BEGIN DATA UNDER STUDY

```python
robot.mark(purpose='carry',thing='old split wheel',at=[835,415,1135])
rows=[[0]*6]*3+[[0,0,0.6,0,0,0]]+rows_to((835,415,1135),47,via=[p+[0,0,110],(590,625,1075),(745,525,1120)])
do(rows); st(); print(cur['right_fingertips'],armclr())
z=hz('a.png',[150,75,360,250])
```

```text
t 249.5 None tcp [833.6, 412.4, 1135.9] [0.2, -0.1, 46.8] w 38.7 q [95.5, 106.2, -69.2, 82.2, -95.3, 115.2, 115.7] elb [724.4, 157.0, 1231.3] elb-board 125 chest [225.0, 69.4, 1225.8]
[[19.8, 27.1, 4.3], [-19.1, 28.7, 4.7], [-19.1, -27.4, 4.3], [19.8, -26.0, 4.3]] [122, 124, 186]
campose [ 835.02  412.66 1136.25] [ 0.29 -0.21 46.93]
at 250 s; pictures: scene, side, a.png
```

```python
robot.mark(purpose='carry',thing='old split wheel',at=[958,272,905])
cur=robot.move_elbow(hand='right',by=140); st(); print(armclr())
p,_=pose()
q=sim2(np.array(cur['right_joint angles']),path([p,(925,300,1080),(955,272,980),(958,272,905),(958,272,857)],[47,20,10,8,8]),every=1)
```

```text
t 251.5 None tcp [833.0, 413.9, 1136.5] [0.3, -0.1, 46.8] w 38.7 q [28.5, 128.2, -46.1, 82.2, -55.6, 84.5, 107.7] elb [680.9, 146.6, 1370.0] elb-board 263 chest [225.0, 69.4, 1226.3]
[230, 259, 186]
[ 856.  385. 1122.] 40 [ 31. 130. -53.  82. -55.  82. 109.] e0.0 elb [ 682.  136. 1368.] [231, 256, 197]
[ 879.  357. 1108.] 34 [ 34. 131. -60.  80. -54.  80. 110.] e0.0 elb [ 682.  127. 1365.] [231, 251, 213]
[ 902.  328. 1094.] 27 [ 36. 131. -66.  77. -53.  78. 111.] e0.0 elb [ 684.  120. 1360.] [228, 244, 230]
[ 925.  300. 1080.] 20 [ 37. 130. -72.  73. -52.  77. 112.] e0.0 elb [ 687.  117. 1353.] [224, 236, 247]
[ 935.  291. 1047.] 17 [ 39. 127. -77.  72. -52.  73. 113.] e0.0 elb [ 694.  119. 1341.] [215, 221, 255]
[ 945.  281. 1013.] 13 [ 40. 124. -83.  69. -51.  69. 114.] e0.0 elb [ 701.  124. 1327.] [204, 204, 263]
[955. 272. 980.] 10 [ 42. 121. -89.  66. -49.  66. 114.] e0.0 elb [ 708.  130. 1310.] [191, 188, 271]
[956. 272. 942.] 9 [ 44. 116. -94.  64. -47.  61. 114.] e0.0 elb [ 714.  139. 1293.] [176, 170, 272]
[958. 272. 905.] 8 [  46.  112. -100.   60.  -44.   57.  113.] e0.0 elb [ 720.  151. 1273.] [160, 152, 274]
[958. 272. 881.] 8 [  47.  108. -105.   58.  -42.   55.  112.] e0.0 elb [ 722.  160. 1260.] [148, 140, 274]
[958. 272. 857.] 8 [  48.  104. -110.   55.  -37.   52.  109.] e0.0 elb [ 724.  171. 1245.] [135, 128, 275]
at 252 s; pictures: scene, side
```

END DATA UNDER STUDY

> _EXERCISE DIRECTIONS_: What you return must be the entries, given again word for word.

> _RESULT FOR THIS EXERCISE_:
```python
robot.mark(purpose='carry',thing='old split wheel',at=[835,415,1135])
rows=[[0]*6]*3+[[0,0,0.6,0,0,0]]+rows_to((835,415,1135),47,via=[p+[0,0,110],(590,625,1075),(745,525,1120)])
do(rows); st(); print(cur['right_fingertips'],armclr())
z=hz('a.png',[150,75,360,250])
```

```text
t 249.5 None tcp [833.6, 412.4, 1135.9] [0.2, -0.1, 46.8] w 38.7 q [95.5, 106.2, -69.2, 82.2, -95.3, 115.2, 115.7] elb [724.4, 157.0, 1231.3] elb-board 125 chest [225.0, 69.4, 1225.8]
[[19.8, 27.1, 4.3], [-19.1, 28.7, 4.7], [-19.1, -27.4, 4.3], [19.8, -26.0, 4.3]] [122, 124, 186]
campose [ 835.02  412.66 1136.25] [ 0.29 -0.21 46.93]
at 250 s; pictures: scene, side, a.png
```

```python
robot.mark(purpose='carry',thing='old split wheel',at=[958,272,905])
cur=robot.move_elbow(hand='right',by=140); st(); print(armclr())
p,_=pose()
q=sim2(np.array(cur['right_joint angles']),path([p,(925,300,1080),(955,272,980),(958,272,905),(958,272,857)],[47,20,10,8,8]),every=1)
```

```text
t 251.5 None tcp [833.0, 413.9, 1136.5] [0.3, -0.1, 46.8] w 38.7 q [28.5, 128.2, -46.1, 82.2, -55.6, 84.5, 107.7] elb [680.9, 146.6, 1370.0] elb-board 263 chest [225.0, 69.4, 1226.3]
[230, 259, 186]
[ 856.  385. 1122.] 40 [ 31. 130. -53.  82. -55.  82. 109.] e0.0 elb [ 682.  136. 1368.] [231, 256, 197]
[ 879.  357. 1108.] 34 [ 34. 131. -60.  80. -54.  80. 110.] e0.0 elb [ 682.  127. 1365.] [231, 251, 213]
[ 902.  328. 1094.] 27 [ 36. 131. -66.  77. -53.  78. 111.] e0.0 elb [ 684.  120. 1360.] [228, 244, 230]
[ 925.  300. 1080.] 20 [ 37. 130. -72.  73. -52.  77. 112.] e0.0 elb [ 687.  117. 1353.] [224, 236, 247]
[ 935.  291. 1047.] 17 [ 39. 127. -77.  72. -52.  73. 113.] e0.0 elb [ 694.  119. 1341.] [215, 221, 255]
[ 945.  281. 1013.] 13 [ 40. 124. -83.  69. -51.  69. 114.] e0.0 elb [ 701.  124. 1327.] [204, 204, 263]
[955. 272. 980.] 10 [ 42. 121. -89.  66. -49.  66. 114.] e0.0 elb [ 708.  130. 1310.] [191, 188, 271]
[956. 272. 942.] 9 [ 44. 116. -94.  64. -47.  61. 114.] e0.0 elb [ 714.  139. 1293.] [176, 170, 272]
[958. 272. 905.] 8 [  46.  112. -100.   60.  -44.   57.  113.] e0.0 elb [ 720.  151. 1273.] [160, 152, 274]
[958. 272. 881.] 8 [  47.  108. -105.   58.  -42.   55.  112.] e0.0 elb [ 722.  160. 1260.] [148, 140, 274]
[958. 272. 857.] 8 [  48.  104. -110.   55.  -37.   52.  109.] e0.0 elb [ 724.  171. 1245.] [135, 128, 275]
at 252 s; pictures: scene, side
```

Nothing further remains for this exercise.